The Pact of Steel's clauses required Italy to go to war together with Germany if the latter attacked Poland, but Mussolini was aware that Italy's economic and military situation, following the 1935–1937 war in Ethiopia and Italy's aid to Francisco Franco in the Spanish Civil War, did not allow any further large-scale military operations, and he communicated this to Hitler. On 25 August, the German chancellor asked the Duce what military equipment and raw materials Italy required. On the following morning, Mussolini called an urgent meeting at his official residence, Palazzo Venezia, between himself and Italy's military staff to decide what would be requested from Berlin. The generals present at the meeting received from Galeazzo Ciano the recommendation, with Mussolini's tacit consent, of exaggerating Italy's requests and of not applying any "criminal optimism".

On the afternoon of 26 August, Mussolini replied to Hitler with a very long and intentionally exaggerated list, impossible to satisfy. The list, named "Lista del molibdeno" (lit. 'Molybdenum list') for the 600 tons of molybdenum required, was drawn up without any semblance of seriousness and contained a total of 17 millions of tons of material and specified that Italy could not sustain the war effort without such resources. Mussolini himself added 600 pieces of anti-aircraft artillery to discourage the Germans from accepting Italy's requests.

Italy's ambassador in Berlin, Bernardo Attolico, received the list from Rome and sent it to Joachim von Ribbentrop so he could pass it on to Hitler. Ribbentrop, upon reading it, asked Attolico about when Italy expected to receive such a large amount of material. The question troubled Attolico, who, without any instruction from Rome, replied "immediately."

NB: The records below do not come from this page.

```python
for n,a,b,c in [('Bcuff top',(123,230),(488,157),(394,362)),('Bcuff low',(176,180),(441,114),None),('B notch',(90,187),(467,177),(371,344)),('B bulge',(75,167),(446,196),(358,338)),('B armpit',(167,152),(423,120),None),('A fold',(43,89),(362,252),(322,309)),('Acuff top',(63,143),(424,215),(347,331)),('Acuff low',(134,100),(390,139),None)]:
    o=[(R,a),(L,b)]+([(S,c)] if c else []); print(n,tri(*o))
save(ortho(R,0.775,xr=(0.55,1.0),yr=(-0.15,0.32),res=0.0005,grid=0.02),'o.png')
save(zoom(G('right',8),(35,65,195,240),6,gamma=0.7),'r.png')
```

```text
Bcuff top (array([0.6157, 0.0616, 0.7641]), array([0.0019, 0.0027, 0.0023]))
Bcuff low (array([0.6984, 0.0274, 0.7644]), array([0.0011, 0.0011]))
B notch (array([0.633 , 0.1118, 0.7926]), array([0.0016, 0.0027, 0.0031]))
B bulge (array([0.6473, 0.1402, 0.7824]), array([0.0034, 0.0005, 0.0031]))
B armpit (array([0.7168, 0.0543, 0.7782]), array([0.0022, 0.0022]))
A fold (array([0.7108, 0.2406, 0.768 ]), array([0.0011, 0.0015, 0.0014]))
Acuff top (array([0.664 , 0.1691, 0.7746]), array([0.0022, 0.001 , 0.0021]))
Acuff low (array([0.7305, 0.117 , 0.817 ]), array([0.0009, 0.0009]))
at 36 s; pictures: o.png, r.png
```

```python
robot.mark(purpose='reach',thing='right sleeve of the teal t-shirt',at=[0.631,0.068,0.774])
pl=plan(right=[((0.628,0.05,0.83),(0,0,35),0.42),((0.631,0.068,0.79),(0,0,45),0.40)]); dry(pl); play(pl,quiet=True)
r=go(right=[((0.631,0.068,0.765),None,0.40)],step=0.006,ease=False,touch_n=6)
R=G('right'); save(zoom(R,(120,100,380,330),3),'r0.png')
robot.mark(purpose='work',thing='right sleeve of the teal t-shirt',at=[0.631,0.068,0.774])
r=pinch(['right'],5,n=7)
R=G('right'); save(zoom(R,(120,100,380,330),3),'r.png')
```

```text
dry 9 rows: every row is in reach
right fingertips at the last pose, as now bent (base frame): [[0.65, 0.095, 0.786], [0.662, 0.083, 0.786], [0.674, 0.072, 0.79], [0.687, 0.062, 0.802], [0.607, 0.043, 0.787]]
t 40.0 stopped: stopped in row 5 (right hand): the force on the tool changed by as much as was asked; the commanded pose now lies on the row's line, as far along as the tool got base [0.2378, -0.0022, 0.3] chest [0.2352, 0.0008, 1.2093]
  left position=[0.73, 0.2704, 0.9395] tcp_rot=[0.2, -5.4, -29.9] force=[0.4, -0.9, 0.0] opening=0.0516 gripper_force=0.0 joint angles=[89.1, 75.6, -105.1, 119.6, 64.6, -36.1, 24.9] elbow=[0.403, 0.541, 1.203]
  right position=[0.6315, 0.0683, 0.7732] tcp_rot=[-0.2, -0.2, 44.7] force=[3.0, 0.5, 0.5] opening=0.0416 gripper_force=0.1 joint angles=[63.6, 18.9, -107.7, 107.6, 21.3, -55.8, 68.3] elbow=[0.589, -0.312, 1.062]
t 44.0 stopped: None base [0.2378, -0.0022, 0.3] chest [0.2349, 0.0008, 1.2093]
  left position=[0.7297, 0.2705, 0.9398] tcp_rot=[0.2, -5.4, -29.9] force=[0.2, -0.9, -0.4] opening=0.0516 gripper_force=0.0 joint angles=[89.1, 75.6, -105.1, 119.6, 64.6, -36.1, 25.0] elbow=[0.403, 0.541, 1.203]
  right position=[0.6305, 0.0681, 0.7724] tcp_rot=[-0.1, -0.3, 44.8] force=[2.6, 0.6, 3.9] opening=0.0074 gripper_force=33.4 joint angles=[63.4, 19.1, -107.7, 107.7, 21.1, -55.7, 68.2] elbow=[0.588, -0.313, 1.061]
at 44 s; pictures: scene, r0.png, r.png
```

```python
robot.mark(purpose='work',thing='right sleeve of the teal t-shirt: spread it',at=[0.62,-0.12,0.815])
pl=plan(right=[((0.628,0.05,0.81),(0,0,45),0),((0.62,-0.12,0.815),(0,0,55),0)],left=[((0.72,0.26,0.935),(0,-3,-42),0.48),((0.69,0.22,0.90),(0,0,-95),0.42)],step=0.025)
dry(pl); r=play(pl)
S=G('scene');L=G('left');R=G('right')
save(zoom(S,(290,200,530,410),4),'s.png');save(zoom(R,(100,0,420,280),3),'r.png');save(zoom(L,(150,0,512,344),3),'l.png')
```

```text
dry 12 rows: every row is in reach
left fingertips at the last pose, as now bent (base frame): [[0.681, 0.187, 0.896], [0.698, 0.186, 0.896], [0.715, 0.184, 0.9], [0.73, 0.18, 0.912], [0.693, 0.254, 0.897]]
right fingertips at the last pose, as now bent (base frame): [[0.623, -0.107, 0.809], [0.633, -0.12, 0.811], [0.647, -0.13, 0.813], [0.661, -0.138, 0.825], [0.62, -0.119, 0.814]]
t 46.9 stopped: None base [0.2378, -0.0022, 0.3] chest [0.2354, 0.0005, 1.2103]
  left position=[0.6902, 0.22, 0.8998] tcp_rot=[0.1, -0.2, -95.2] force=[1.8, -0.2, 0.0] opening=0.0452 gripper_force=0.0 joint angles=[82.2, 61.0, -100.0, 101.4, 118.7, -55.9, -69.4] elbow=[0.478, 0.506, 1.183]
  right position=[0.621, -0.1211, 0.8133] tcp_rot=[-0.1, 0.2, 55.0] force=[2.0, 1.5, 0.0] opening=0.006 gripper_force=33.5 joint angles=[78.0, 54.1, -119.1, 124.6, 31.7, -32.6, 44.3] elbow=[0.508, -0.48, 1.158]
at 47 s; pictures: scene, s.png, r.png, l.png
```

Hitler, despite suspecting Mussolini was deceiving him, appeared sympathetic and said that he recognised Italy's precarious situation and that he could send only a small portion of the requested resources, but it was impossible to him to satisfy entirely Rome's requests. The Reichskanzler asked Italy to keep France and the United Kingdom thinking they were going to join the war through propaganda and troop movement and to send manpower to Germany.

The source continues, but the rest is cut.